Friday, Mar 03, 2006 at 00:10
My personal opinion on this is that this particular vehicle exists in a very wierd
grey area.
The basic vehicle, Chassis, body
suspension, wheels tyres etc are more than capable of handling the 3200kg limit of the manual transmission model. Then they take the manual out, insert an automatic, change nothing else, and you lose 700kg of towing capacity.
I think that Nissan lower the towing weight because the Auto transmission simply won't take the strain if you were to tow over 2500kg continuously. It's a reliability and warranty thing. Nothing to do with the rest of the vehicle. It's not going to run off the road, collapse the
suspension, cause tyre blowouts etc just because you put 2600kg on the back. It might break the transmission (And I stress the might) and this could cause an accident.

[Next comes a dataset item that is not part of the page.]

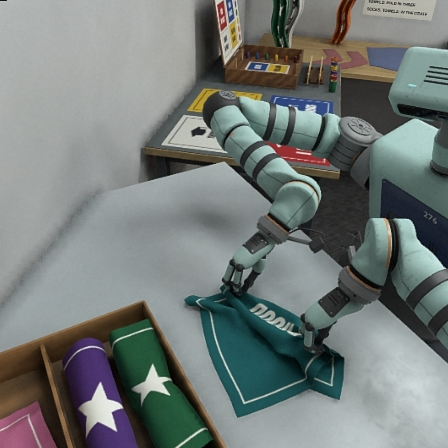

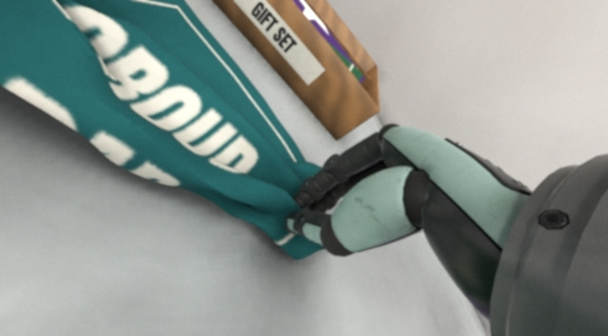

This is the only vehicle I know of that is in this situation.
And in my dealings, Insurance companies aren't all that bad either. They don't 'wipe you' if it's not your fault even if your vehicle is technically unroadworthy. Look at all those 4WD running around with larger tyres. they are generally ALL unroadworthy but the Insurance companies don't 'wipe' them. Nearly every 4WD properly set up for outback touring with Bullbar, winch, roofbasket, rear drawers,
suspension lift etc is unroadworthy as they are over GVM or have tyre/
suspension lift irregularities and the insurance companies generally pay out on them.
If the accident is caused by you and contributed to by the item that causes the vehicle to be unroadworthy then yes, they probably would 'wipe' you. But they'd have to know about it first.